The original plan: first week, meet people; second week, do Action Cycles to help people in their companies and invite everyone to do an AC collectively regardless of the rate of adoption; third week reap the results of the Action Cycle, gather together for an Open meeting, and repeat another round of AC’s; fourth week Open Meeting and Action Cycles which emerge from growing network. Meanwhile, ask everyone in first meetings to do a Social Neuron. In an ideal world…
Real World Experience… doesn’t play out so well. Readjustment required.

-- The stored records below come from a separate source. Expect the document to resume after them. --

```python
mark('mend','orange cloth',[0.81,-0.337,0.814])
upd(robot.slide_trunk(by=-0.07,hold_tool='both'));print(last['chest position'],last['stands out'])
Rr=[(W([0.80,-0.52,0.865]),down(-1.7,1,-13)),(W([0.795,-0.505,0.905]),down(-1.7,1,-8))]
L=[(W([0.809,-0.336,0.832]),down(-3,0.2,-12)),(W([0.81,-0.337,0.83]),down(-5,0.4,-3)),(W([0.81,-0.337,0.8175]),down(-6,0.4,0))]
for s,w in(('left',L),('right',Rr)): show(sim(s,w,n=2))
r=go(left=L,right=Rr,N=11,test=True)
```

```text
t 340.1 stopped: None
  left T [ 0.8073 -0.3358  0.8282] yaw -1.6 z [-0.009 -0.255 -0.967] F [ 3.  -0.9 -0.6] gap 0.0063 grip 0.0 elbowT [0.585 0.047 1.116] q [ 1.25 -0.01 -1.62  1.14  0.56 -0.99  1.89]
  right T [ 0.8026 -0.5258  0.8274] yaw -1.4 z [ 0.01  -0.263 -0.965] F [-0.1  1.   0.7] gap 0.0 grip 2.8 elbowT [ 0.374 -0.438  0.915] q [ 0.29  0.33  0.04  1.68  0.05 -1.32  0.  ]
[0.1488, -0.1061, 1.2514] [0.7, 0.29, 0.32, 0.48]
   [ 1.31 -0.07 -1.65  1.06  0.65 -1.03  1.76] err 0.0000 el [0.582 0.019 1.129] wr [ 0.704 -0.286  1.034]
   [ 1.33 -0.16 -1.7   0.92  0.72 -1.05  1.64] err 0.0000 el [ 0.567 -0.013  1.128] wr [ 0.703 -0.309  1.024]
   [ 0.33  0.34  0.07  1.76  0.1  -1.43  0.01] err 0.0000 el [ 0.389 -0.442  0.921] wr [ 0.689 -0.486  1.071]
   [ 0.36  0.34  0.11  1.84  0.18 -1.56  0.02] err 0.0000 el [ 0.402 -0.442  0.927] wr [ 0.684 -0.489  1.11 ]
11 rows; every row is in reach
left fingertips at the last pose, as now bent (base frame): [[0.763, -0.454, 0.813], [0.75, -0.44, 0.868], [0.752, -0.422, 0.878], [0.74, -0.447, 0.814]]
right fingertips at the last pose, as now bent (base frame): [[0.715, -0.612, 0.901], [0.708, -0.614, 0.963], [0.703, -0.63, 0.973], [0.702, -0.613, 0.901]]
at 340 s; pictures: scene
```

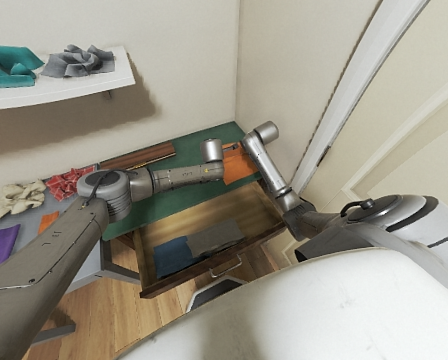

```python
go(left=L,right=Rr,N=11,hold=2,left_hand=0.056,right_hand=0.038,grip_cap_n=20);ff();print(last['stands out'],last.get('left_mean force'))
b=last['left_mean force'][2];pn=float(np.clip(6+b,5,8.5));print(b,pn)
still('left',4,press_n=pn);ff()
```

Like soil that has undergone years of industrial farming, the social soil is thin. Trust has been externalised to institutions, organisations, companies, and so on. The tools of Open Business operate on high trust between individuals. And to build trust requires working together: from an initial meeting, to a group activity, to a collective ecosystem. Iterative Social Validation. Without experiment, no experience. Google has 20% google time for employees to experiment with their own initiative; a business network operating with something like 20-30% for social experimentation, for collaboration, for service to others, should constitute healthy social soil. Obviously Sqale is need to track results across organisations.
The Actual Experience
Meetings with: programme director of a multi-organisational initiative to improve numeracy in the region over the next ten years, Right to Succeed; senior business consultant executive and CEO of Blackpool Food Bank; business hub co-ordinator and business growth manager at Blackpool Council, Blackpool Unlimited and FYCreative; ex-community manager of an Effective Altruism centre in Blackpool; business development manager of the largest private business network in the north west, Shout!; artistic director of creative arts venue, The Old Electric; manager of Arts B&B; representatives of a local art community, Hive Arts; local business owner and cook, Jazz Cafe; young entrepreneur heading up multiple enterprises including, Little Blackpool Leisure.
A venue has been secured for the Open Meeting, or collective Action Cycle. We’ll push this back a week. Without previous experience of an AC within their own company, participants may be too tentative. Even an attempted AC will indicate the energy needed to achieve ‘beyond realistic’ objectives. To get results, requires commitment to action at least for an hour, even with people we don’t know well. Hence, Action Cycle.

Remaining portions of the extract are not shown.